Kısa öykülerini derlediği No One Belongs Here More Than You’dan tanıdık olduğumuz yumuşak, konforlu bir tuhaflığı var The First Bad Man’in, ve hatta July’ın sinemasının ve sanat işlerinin sunduğu güvenli bir yanılma, düşme ve dağılma alanının varlığından da bahsedebiliriz. July’ın görsel dile hakimiyeti sayesinde roman, okuyucunun hayal dünyasında bazen bir tiyatro oyunu sahnesi bazen de sinematik bir fotoğraf biçiminde canlanıyor. Roman, boğazında nefes almasını engelleyen psikosomatik bir yumruyla yaşayan Cherly Glickman’ın, aşk, etik, fantazi, kuir, seks, şiddet, mantık, tutku, hayal, gerçeklik, kadınlık, annelik gibi kavramlarla boğuşurken geçirdiği dönüşüme tanık oluyoruz.
Cheryl ile hikayenin büyük bir kısmında güçsüz, zayıf hatta acınacak halde karşılaşıyoruz. Cherly, anti ve süper kahraman klişelerini alaşağı ederek, başka türlü bir kurtarıcılık, annelik ve kahramanlık fikriyle tanıştırıyor bizi. Tam hissetmeden de bütün hissedebilmenin, tüm şekilsizliklerine, kaygılarına, güvensizliklerine rağmen bir köklenebilme arzusunun peşinden koşan Cherly, tüm tuhaflığı ile eksikliğe bir övgü gibi. İronik, ya da hipster havalılığında bir aksaklık, tuhaflık ya da beceriksizlikten bahsetmiyorum. July’ın yarattığı -ve olduğu- birçok karakter gibi, düpedüz, keskin bir sıradanlığı var Cheryl’in. Hikaye örgüsündeki duygusal yoğunluk sayesinde itici hale gelmeyen, aksine karakterle yeni bir iletişim kanalı açabilen bir tuhaflık.

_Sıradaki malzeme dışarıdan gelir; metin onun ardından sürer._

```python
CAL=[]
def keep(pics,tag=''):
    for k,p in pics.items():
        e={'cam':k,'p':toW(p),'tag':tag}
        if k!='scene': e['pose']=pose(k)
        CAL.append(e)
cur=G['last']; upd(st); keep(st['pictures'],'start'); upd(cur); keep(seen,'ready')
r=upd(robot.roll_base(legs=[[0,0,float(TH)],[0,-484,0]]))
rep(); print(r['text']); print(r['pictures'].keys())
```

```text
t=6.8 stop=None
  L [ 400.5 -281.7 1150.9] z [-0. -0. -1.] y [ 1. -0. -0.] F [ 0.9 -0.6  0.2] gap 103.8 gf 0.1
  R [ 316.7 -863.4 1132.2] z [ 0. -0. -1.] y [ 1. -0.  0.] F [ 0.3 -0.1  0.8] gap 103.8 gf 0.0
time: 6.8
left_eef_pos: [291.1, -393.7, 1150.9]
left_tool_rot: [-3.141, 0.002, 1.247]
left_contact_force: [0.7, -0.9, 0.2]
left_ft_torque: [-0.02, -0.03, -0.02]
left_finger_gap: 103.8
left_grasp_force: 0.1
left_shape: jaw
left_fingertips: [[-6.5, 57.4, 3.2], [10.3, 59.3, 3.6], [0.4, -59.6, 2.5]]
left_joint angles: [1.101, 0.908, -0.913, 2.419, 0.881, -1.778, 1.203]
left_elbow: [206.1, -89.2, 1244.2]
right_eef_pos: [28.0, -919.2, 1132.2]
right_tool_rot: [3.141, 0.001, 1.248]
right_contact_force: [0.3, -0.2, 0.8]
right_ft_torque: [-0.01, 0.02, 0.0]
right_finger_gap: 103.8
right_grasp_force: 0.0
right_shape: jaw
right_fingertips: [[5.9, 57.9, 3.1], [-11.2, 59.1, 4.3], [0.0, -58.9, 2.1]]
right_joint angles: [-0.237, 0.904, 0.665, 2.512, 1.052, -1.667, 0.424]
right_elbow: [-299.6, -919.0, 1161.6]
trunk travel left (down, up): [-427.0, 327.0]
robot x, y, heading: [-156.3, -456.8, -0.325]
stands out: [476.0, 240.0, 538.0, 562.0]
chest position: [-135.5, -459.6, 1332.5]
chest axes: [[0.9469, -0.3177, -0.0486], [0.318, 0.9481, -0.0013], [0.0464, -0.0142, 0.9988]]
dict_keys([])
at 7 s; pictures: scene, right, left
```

Cherly’in bir matematik formülü gibi kurguladığı hayatının taşları beklenmedik bir misafirin gelişiyle yerinden oynuyor. Kurduğu obsesif düzenin, sıkı güvenlik önemli, kontrollu sisteminin içinde ki çatlaklar fark ediyor, ve o her şeyin dağılmaya başladığı, çatlaklara yakından bakmaya başladığı andan, yeni bir kaç hayat doğuruyor. Bu parçalanmayı çok ham ve bir o kadar da yoğun bir dille anlatan Cherly’e, July’ın diğer işlerinde yarattığı karakterlerin abartısız göz acılığından aşinayız aslında. Her gün yeniden doğurduğu, kaybettiği ve bulduğu Kubelko Bondi isimli hayali bebeğin varlığının üzerinde dönüştürücü bir etkisi olduğunu söylüyor July. Cherly’in fantazilerinin, hatalarının, başkalarının gözünden gördüğü haliyle kendisinin ve yine hayatına fütursuzca giren başkalarıyla ördüğü ağın (hayal)ürünü Kubelko Bondi. Hikaye ilerledikçe, Cherly’in kendini inandırdığı sisteminin hayal ya da fantazilerini gerçeğe dönüştürecek kadar nasıl güçlenebildiğini, ve gerçekliğin nasıl da kolayca kayganlaştığını izliyoruz. Tüm bu grilik içinde Cherly’in giderek koyulaşan karanlığına, gönüllü hüznüne, yine de July’ın uslupundan alışkın olduğumuz acı bir mizah ile mesafeli kalabiliyoruz.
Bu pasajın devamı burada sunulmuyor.